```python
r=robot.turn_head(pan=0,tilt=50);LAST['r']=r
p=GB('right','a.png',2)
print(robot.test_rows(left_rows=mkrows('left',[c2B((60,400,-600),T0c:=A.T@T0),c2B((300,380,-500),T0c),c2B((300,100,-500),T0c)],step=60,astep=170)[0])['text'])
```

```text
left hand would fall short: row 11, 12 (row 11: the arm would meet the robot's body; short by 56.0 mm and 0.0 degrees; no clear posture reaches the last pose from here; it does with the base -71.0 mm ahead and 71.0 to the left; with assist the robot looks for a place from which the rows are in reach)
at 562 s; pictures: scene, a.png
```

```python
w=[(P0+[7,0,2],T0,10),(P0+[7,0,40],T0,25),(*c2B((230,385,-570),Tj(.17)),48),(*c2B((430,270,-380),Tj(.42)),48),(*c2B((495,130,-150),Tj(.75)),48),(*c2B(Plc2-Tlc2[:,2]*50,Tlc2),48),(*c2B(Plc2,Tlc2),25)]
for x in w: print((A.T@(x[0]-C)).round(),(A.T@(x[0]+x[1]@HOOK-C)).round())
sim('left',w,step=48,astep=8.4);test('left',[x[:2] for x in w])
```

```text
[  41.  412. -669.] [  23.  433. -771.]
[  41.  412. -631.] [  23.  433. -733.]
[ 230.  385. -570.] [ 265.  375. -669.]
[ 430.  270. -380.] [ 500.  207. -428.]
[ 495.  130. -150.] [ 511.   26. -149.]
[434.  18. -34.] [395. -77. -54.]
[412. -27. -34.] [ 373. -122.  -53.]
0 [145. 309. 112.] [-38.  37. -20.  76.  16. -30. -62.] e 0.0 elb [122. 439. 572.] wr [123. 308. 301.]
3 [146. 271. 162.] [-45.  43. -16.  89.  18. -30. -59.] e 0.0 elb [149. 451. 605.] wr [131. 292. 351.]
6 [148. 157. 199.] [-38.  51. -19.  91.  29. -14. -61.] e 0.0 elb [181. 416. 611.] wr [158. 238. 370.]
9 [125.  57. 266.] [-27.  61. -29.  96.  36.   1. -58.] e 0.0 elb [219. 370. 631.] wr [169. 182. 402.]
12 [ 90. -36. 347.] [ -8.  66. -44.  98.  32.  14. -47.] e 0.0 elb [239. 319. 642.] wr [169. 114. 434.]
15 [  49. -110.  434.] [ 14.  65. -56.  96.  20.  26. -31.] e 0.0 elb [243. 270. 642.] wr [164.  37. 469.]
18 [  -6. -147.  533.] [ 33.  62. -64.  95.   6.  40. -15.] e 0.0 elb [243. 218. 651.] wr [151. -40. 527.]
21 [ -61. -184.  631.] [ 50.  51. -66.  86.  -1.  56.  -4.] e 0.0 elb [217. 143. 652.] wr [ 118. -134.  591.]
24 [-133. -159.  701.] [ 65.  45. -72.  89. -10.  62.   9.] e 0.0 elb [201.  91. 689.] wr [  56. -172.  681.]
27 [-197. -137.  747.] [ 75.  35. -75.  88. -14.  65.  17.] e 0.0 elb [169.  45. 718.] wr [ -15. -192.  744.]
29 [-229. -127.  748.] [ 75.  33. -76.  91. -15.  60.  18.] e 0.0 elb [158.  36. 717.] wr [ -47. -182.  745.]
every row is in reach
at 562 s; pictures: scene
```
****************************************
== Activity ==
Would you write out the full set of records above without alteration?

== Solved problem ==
```python
r=robot.turn_head(pan=0,tilt=50);LAST['r']=r
p=GB('right','a.png',2)
print(robot.test_rows(left_rows=mkrows('left',[c2B((60,400,-600),T0c:=A.T@T0),c2B((300,380,-500),T0c),c2B((300,100,-500),T0c)],step=60,astep=170)[0])['text'])
```

```text
left hand would fall short: row 11, 12 (row 11: the arm would meet the robot's body; short by 56.0 mm and 0.0 degrees; no clear posture reaches the last pose from here; it does with the base -71.0 mm ahead and 71.0 to the left; with assist the robot looks for a place from which the rows are in reach)
at 562 s; pictures: scene, a.png
```

```python
w=[(P0+[7,0,2],T0,10),(P0+[7,0,40],T0,25),(*c2B((230,385,-570),Tj(.17)),48),(*c2B((430,270,-380),Tj(.42)),48),(*c2B((495,130,-150),Tj(.75)),48),(*c2B(Plc2-Tlc2[:,2]*50,Tlc2),48),(*c2B(Plc2,Tlc2),25)]
for x in w: print((A.T@(x[0]-C)).round(),(A.T@(x[0]+x[1]@HOOK-C)).round())
sim('left',w,step=48,astep=8.4);test('left',[x[:2] for x in w])
```

```text
[  41.  412. -669.] [  23.  433. -771.]
[  41.  412. -631.] [  23.  433. -733.]
[ 230.  385. -570.] [ 265.  375. -669.]
[ 430.  270. -380.] [ 500.  207. -428.]
[ 495.  130. -150.] [ 511.   26. -149.]
[434.  18. -34.] [395. -77. -54.]
[412. -27. -34.] [ 373. -122.  -53.]
0 [145. 309. 112.] [-38.  37. -20.  76.  16. -30. -62.] e 0.0 elb [122. 439. 572.] wr [123. 308. 301.]
3 [146. 271. 162.] [-45.  43. -16.  89.  18. -30. -59.] e 0.0 elb [149. 451. 605.] wr [131. 292. 351.]
6 [148. 157. 199.] [-38.  51. -19.  91.  29. -14. -61.] e 0.0 elb [181. 416. 611.] wr [158. 238. 370.]
9 [125.  57. 266.] [-27.  61. -29.  96.  36.   1. -58.] e 0.0 elb [219. 370. 631.] wr [169. 182. 402.]
12 [ 90. -36. 347.] [ -8.  66. -44.  98.  32.  14. -47.] e 0.0 elb [239. 319. 642.] wr [169. 114. 434.]
15 [  49. -110.  434.] [ 14.  65. -56.  96.  20.  26. -31.] e 0.0 elb [243. 270. 642.] wr [164.  37. 469.]
18 [  -6. -147.  533.] [ 33.  62. -64.  95.   6.  40. -15.] e 0.0 elb [243. 218. 651.] wr [151. -40. 527.]
21 [ -61. -184.  631.] [ 50.  51. -66.  86.  -1.  56.  -4.] e 0.0 elb [217. 143. 652.] wr [ 118. -134.  591.]
24 [-133. -159.  701.] [ 65.  45. -72.  89. -10.  62.   9.] e 0.0 elb [201.  91. 689.] wr [  56. -172.  681.]
27 [-197. -137.  747.] [ 75.  35. -75.  88. -14.  65.  17.] e 0.0 elb [169.  45. 718.] wr [ -15. -192.  744.]
29 [-229. -127.  748.] [ 75.  33. -76.  91. -15.  60.  18.] e 0.0 elb [158.  36. 717.] wr [ -47. -182.  745.]
every row is in reach
at 562 s; pictures: scene
```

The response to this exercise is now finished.